Boar taint in entire male pigs: A genomewide association study for direct and indirect genetic effects on androstenone.

Duijvestein, N.; Knol, E.F.; Bijma, P.


Androstenone is one of the compounds causing boar taint of pork and is highly heritable (approximately 0.6). Recently, indirect genetic effects (IGE; also known as associative effects or social genetic effects) were found for androstenone, meaning that pen mates (boars) affect each other’s androstenone level genetically. Similar to estimating variance components with a direct–indirect animal model, direct and indirect genetic SNP effects can be estimated for androstenone. This study aims to detect SNP with significant direct genetic effects and IGE on androstenone. The dataset consisted of 1,282 noncastrated boars (993 boars genotyped) from 184 groups of pen members. After quality control, 46,421 SNP were included in the analysis. One model for single-SNP regression was fitted, where both the direct SNP effect of the individual itself and the indirect SNP effects of its pen mates were included. None of the SNP (direct or indirect) were found genomewide significant. One QTL on SSC6 was chromosome-wide significant for the direct effect. A single SNP on SSC9 and 2 regions and a single SNP on SSC14 were found for the indirect effect.
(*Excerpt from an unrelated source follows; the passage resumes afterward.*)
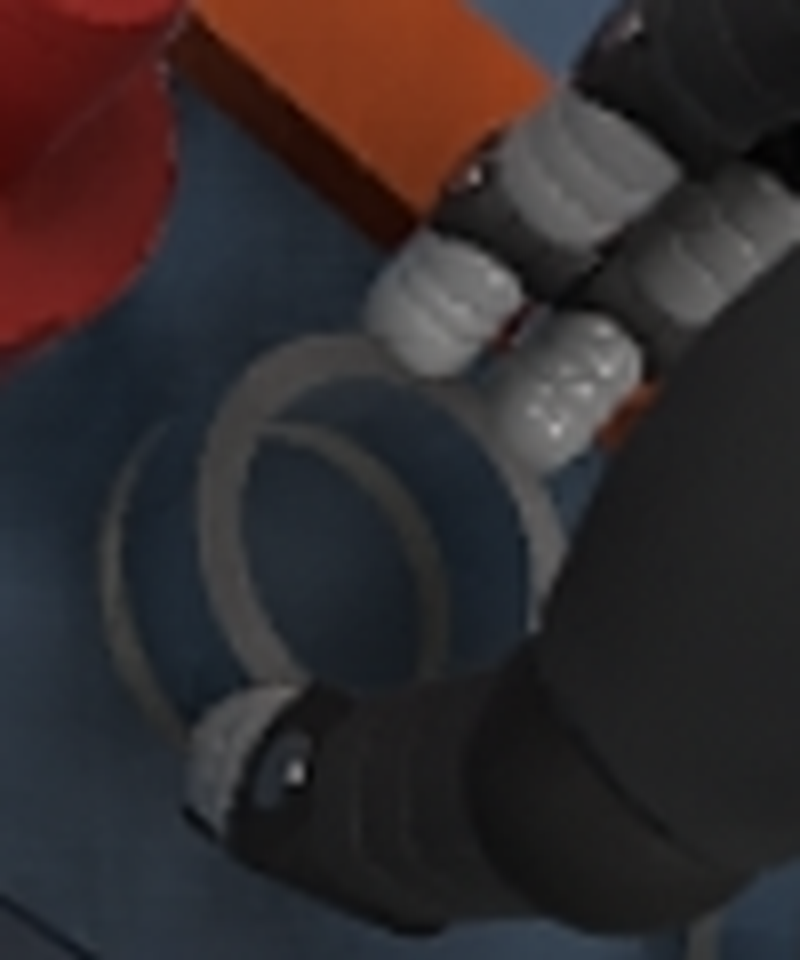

A backwards elimination method and haplotype analysis were used to quantify the variance explained by the SNP. The backwards elimination method identified 4 independent regions affecting androstenone. The QTL on SSC6 explained 2.1 and 2.6% of the phenotypic variance using the backwards elimination method or the haplotype analysis. The QTL on SSC14 explained 3.4 and 2.7% of the phenotypic variance using the backwards elimination method or the haplotype analysis. The single association on SSC9 explained 2.2% of the phenotypic variance. All significant QTL together explained 7 to 8% of phenotypic variance and 40 to 44% of the total genetic variance available for response to selection. Besides the newly discovered QTL and the confirmation of known QTL, this study also presents a methodology to model SNP for IGE.